Source: Rapid Micro Biosystems, Inc.
July 14, 2021 21:30 ET
LOWELL, Mass., July 14, 2021 (GLOBE NEWSWIRE) — Rapid Micro Biosystems, Inc. (Nasdaq: RPID) (“RapidMicro”), an innovative life sciences technology company providing mission critical automation solutions to facilitate the efficient manufacturing and fast, safe release of healthcare products, today announced the pricing of its initial public offering of 7,920,000 shares of its Class A common stock at a price to the public of $20.00 per share.

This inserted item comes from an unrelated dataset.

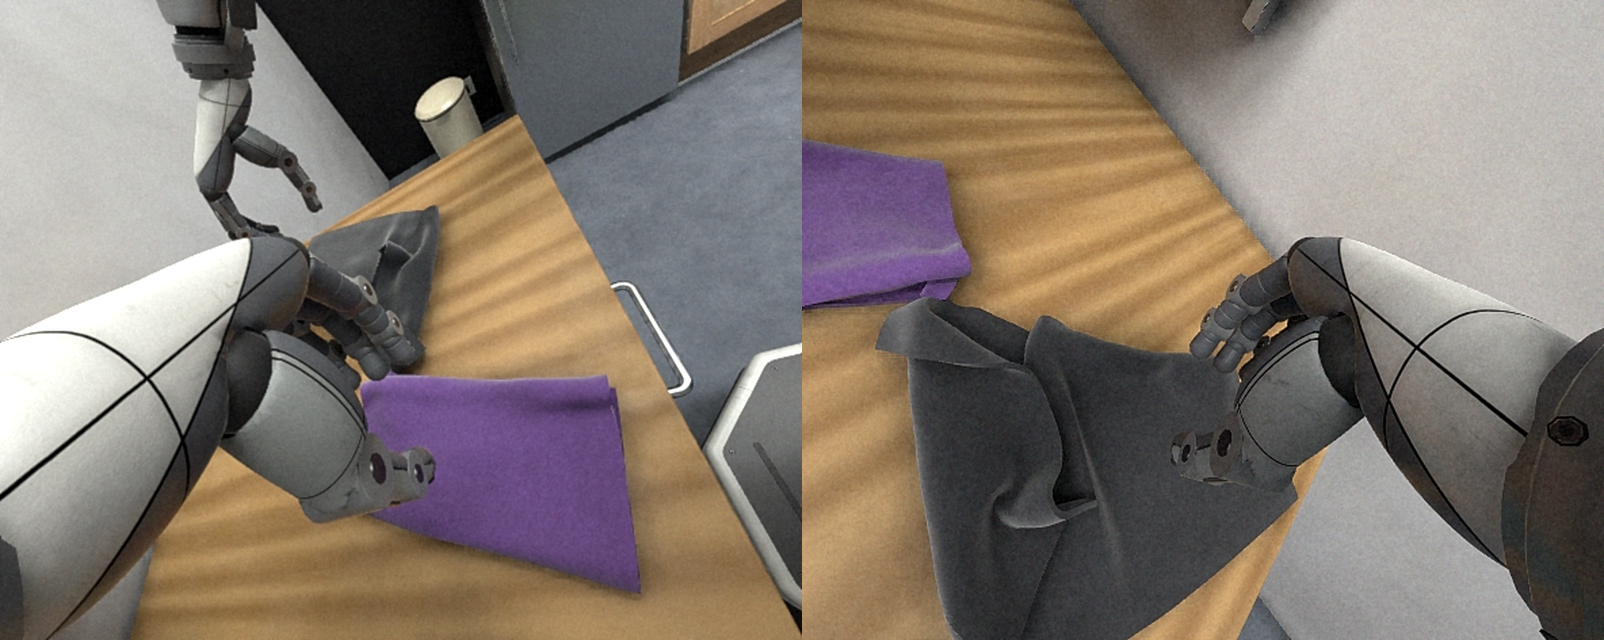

All of the shares of Class A common stock are being offered by Rapid Micro. The gross proceeds from the offering, before deducting underwriting discounts and commissions and estimated offering expenses payable by Rapid Micro, are expected to be $158.4 million, excluding any exercise of the underwriters’ option to purchase additional shares. Rapid Micro’s Class A common stock is expected to begin trading on the Nasdaq Global Select Market under the ticker symbol “RPID” on July 15, 2021. The offering is expected to close on July 19, 2021, subject to satisfaction of customary closing conditions. In addition, Rapid Micro has granted the underwriters a 30-day option to purchase up to an additional 1,188,000 shares of Rapid Micro’s Class A common stock at the initial public offering price less the underwriting discounts and commissions.
J.P. Morgan Securities LLC, Morgan Stanley & Co. LLC, Cowen and Company, LLC and Stifel, Nicolaus & Company, Incorporated are acting as joint book-running managers of the offering.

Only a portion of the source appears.